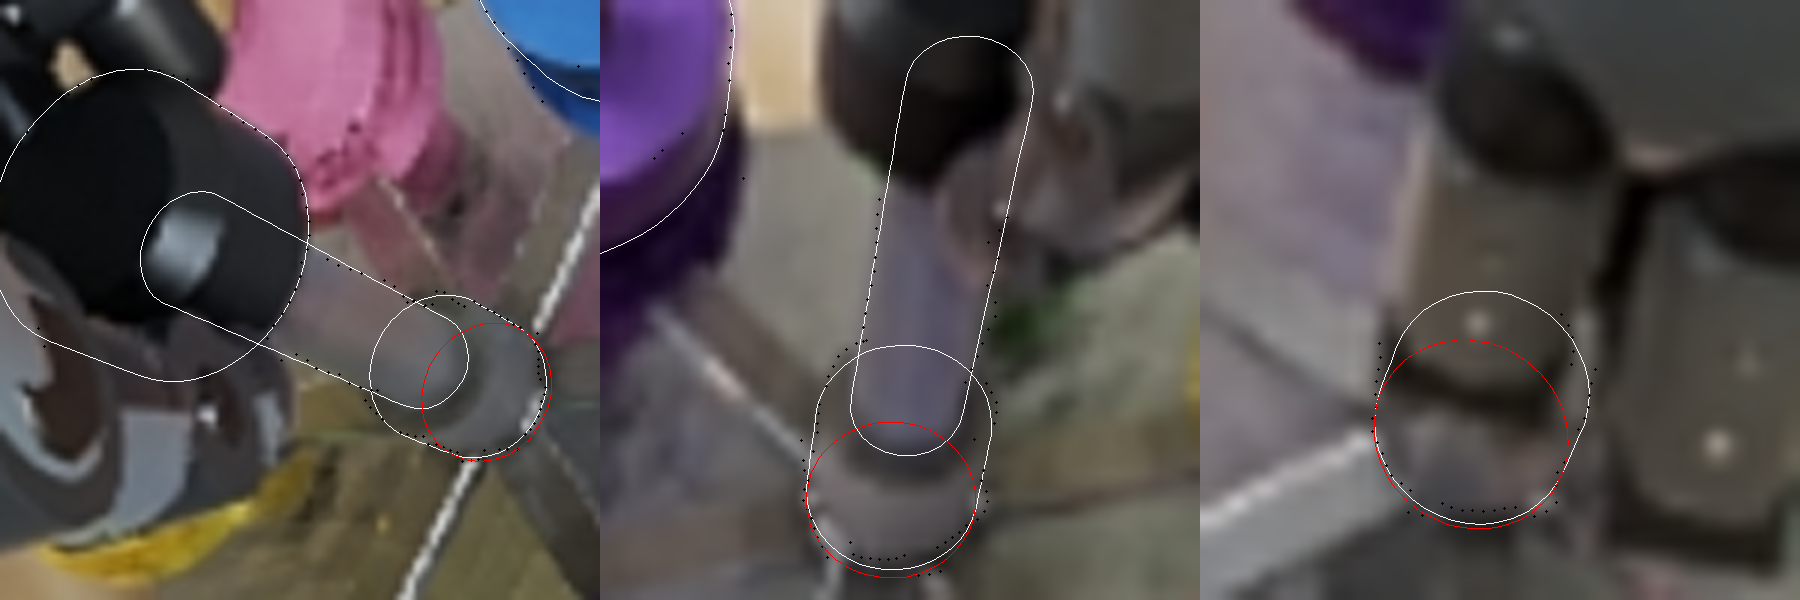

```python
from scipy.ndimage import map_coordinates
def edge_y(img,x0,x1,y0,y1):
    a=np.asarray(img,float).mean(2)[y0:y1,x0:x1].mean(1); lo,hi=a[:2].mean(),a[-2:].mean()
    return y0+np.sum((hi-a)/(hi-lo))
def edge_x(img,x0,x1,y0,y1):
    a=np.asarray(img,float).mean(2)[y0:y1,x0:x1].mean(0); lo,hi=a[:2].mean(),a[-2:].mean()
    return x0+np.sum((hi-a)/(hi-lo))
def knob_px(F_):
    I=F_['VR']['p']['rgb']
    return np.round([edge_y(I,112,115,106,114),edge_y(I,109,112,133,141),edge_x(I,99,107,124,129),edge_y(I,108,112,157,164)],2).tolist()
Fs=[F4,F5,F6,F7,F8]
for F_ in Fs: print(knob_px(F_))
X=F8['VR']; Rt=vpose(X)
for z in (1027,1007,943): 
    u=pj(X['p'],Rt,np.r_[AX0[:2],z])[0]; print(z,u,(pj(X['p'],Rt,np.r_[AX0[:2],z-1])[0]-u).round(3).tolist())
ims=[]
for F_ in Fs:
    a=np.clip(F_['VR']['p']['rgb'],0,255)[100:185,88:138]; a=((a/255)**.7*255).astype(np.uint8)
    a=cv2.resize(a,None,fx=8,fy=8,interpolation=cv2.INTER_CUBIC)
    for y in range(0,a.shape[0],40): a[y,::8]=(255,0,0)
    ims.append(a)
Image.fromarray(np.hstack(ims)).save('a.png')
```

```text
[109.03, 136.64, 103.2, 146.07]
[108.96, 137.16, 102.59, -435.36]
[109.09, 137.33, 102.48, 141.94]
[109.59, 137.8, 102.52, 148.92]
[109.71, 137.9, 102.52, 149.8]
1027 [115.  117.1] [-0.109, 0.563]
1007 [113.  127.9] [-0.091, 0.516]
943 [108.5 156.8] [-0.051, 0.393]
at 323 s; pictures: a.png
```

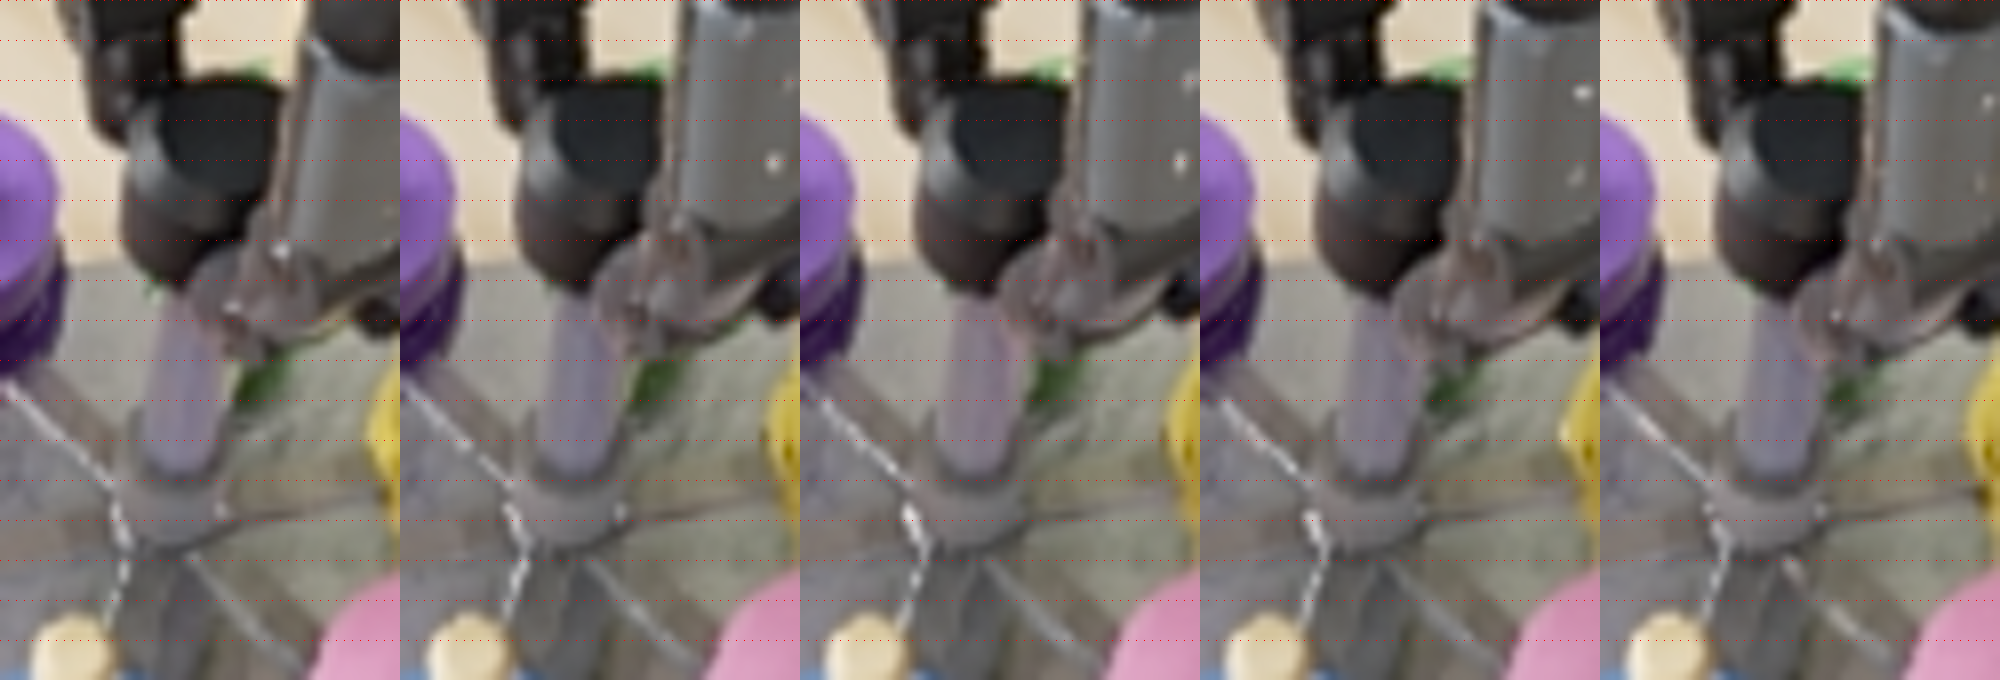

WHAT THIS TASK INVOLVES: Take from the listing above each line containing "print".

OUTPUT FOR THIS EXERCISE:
for F_ in Fs: print(knob_px(F_))
    u=pj(X['p'],Rt,np.r_[AX0[:2],z])[0]; print(z,u,(pj(X['p'],Rt,np.r_[AX0[:2],z-1])[0]-u).round(3).tolist())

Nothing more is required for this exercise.